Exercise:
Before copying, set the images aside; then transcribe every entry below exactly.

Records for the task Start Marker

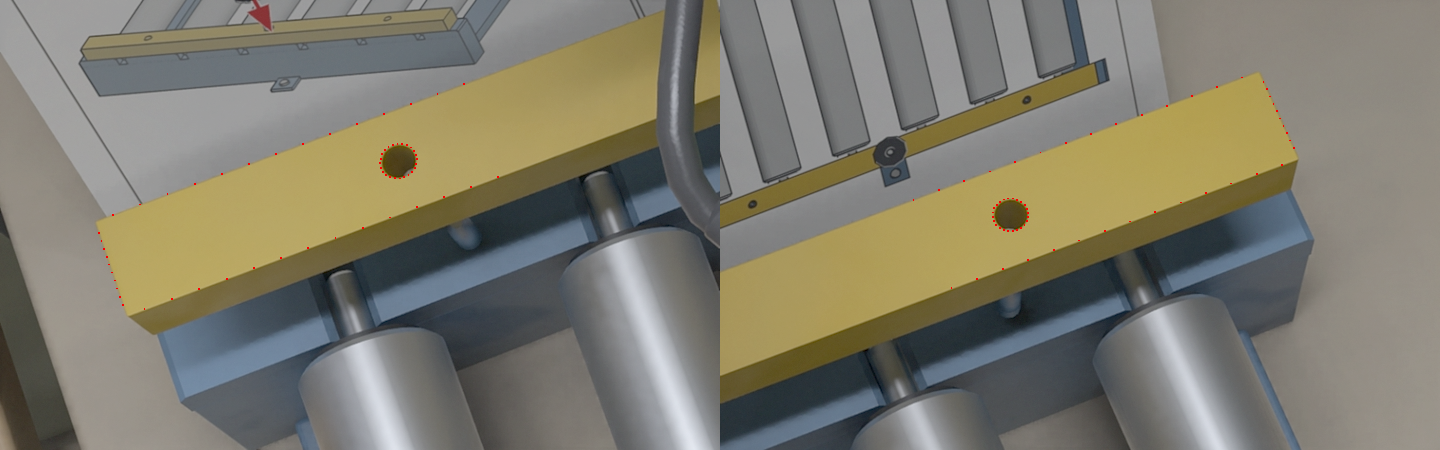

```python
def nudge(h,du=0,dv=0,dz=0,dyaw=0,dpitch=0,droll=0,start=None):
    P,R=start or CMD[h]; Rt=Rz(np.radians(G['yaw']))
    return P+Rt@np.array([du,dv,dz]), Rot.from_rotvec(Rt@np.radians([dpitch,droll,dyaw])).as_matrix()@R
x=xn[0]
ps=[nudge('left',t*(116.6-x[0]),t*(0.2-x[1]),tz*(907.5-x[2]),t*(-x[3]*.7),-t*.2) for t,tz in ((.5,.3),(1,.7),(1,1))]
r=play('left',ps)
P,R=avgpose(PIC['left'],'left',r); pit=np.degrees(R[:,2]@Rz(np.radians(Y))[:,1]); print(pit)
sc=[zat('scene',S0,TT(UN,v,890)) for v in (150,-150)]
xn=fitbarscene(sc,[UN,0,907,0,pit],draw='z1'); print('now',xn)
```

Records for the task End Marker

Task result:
```python
def nudge(h,du=0,dv=0,dz=0,dyaw=0,dpitch=0,droll=0,start=None):
    P,R=start or CMD[h]; Rt=Rz(np.radians(G['yaw']))
    return P+Rt@np.array([du,dv,dz]), Rot.from_rotvec(Rt@np.radians([dpitch,droll,dyaw])).as_matrix()@R
x=xn[0]
ps=[nudge('left',t*(116.6-x[0]),t*(0.2-x[1]),tz*(907.5-x[2]),t*(-x[3]*.7),-t*.2) for t,tz in ((.5,.3),(1,.7),(1,1))]
r=play('left',ps)
P,R=avgpose(PIC['left'],'left',r); pit=np.degrees(R[:,2]@Rz(np.radians(Y))[:,1]); print(pit)
sc=[zat('scene',S0,TT(UN,v,890)) for v in (150,-150)]
xn=fitbarscene(sc,[UN,0,907,0,pit],draw='z1'); print('now',xn)
```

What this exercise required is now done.